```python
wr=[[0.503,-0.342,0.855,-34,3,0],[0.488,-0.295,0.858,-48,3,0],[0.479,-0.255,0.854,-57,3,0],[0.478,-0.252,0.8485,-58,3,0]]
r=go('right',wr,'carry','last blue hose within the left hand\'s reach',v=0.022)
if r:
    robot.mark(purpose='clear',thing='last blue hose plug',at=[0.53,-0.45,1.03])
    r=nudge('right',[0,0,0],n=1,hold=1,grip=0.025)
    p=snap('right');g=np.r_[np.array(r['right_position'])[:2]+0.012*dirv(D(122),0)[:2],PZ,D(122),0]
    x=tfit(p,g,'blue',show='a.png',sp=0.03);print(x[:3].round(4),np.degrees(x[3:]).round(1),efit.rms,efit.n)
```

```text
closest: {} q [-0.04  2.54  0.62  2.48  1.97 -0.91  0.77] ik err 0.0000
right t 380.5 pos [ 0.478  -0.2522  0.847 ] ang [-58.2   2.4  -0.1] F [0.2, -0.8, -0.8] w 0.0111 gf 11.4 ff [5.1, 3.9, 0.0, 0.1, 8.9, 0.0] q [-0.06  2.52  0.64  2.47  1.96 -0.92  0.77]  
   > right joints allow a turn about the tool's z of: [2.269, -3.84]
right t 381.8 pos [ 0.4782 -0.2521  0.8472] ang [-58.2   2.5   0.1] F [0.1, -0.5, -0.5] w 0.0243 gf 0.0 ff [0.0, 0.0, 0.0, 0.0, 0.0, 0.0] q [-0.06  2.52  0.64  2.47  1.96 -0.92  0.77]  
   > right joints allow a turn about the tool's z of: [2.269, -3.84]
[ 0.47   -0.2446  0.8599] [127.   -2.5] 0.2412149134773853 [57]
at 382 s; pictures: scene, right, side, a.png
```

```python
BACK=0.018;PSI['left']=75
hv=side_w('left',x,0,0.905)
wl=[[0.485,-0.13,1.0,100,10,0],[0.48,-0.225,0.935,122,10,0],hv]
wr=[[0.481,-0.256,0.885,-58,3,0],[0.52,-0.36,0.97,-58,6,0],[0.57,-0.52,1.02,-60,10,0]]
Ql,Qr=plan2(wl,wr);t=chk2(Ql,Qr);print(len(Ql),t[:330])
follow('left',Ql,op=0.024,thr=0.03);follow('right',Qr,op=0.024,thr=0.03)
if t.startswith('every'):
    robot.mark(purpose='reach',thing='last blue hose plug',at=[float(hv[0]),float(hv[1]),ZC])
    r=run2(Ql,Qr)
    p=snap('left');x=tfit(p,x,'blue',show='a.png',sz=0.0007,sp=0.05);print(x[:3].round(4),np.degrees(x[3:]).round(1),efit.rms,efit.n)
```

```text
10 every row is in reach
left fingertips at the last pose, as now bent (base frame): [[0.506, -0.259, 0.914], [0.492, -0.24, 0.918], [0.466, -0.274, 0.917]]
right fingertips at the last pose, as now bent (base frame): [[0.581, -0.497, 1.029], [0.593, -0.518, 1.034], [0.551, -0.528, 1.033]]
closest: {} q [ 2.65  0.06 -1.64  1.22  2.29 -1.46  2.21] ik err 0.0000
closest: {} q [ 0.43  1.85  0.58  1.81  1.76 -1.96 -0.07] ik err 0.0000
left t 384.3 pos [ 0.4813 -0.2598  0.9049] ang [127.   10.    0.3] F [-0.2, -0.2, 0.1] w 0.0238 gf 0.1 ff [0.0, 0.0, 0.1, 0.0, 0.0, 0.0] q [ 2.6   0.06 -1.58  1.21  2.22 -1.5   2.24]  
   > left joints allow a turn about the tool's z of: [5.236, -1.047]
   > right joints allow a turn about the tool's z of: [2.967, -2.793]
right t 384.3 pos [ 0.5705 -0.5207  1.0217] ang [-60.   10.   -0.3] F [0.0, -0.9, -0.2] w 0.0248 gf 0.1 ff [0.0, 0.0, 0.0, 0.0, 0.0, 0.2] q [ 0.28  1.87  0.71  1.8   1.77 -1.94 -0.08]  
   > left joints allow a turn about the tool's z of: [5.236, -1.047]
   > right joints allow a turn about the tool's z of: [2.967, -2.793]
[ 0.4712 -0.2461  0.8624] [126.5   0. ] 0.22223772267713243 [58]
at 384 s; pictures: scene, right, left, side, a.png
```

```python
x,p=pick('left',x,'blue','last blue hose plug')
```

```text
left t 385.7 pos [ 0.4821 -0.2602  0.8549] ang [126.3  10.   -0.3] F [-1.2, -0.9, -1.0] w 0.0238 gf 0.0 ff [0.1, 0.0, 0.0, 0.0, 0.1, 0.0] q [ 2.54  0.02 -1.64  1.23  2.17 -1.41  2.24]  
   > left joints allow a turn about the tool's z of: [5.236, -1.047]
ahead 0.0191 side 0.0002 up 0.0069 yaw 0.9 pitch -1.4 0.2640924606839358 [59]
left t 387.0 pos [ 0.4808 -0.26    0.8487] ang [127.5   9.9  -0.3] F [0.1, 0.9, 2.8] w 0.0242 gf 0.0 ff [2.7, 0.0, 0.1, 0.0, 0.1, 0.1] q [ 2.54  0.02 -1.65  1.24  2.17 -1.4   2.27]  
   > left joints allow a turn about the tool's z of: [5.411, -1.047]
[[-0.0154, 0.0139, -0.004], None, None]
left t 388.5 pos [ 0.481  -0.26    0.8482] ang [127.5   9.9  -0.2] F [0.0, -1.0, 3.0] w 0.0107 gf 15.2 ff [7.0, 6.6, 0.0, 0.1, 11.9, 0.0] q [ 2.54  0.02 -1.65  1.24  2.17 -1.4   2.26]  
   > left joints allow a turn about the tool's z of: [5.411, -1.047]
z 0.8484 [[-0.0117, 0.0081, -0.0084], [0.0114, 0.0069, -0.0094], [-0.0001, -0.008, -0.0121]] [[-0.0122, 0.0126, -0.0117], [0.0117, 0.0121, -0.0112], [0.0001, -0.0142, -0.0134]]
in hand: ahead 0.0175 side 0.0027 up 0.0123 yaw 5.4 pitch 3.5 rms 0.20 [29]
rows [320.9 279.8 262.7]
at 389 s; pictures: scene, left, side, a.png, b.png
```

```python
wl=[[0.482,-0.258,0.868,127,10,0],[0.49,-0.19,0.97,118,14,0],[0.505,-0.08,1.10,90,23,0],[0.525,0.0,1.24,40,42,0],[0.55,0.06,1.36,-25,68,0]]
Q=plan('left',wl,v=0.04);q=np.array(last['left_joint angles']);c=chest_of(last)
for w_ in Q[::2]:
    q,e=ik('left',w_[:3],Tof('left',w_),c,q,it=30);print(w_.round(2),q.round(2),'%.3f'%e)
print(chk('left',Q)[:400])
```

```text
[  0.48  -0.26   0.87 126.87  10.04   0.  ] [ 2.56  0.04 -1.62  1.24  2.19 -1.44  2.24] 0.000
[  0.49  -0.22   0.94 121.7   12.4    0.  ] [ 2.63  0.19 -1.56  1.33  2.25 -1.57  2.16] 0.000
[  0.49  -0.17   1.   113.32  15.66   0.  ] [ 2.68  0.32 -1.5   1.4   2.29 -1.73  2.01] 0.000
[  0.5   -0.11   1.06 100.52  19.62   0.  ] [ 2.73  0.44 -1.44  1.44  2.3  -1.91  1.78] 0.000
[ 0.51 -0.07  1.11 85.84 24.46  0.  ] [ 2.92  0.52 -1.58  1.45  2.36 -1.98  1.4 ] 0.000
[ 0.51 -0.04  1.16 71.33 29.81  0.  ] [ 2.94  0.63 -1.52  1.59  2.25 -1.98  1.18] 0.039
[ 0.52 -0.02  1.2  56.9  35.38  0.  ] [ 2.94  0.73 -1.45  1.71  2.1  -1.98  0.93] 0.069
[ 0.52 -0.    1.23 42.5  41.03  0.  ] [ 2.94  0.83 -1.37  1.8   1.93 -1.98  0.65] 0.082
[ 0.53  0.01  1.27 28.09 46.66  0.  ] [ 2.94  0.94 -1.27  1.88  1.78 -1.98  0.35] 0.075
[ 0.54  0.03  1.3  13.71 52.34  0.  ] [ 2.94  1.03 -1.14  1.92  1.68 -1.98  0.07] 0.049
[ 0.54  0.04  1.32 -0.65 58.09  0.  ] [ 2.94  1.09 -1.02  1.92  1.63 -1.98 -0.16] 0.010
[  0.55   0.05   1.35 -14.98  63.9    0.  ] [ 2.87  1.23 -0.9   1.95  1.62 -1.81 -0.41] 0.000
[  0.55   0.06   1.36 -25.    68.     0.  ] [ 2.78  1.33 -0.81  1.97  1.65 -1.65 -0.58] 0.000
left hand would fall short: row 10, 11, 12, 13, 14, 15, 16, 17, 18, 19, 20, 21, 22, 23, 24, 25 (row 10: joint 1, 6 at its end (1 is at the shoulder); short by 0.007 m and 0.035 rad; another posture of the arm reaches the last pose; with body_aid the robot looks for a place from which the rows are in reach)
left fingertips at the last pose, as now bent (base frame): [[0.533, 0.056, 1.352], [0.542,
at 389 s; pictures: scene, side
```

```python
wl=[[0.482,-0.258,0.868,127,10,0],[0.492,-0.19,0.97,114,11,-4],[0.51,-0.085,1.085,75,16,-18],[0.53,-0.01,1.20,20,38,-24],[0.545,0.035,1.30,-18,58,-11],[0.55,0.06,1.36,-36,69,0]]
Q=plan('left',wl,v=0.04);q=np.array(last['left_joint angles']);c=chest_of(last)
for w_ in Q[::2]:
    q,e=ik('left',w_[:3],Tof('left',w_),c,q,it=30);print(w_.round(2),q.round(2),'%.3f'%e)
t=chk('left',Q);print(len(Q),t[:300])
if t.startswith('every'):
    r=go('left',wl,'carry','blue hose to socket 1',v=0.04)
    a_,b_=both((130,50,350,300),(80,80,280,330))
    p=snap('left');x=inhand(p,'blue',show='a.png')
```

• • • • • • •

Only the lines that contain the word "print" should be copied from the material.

    x=tfit(p,g,'blue',show='a.png',sp=0.03);print(x[:3].round(4),np.degrees(x[3:]).round(1),efit.rms,efit.n)
Ql,Qr=plan2(wl,wr);t=chk2(Ql,Qr);print(len(Ql),t[:330])
    p=snap('left');x=tfit(p,x,'blue',show='a.png',sz=0.0007,sp=0.05);print(x[:3].round(4),np.degrees(x[3:]).round(1),efit.rms,efit.n)
    q,e=ik('left',w_[:3],Tof('left',w_),c,q,it=30);print(w_.round(2),q.round(2),'%.3f'%e)
print(chk('left',Q)[:400])
    q,e=ik('left',w_[:3],Tof('left',w_),c,q,it=30);print(w_.round(2),q.round(2),'%.3f'%e)
t=chk('left',Q);print(len(Q),t[:300])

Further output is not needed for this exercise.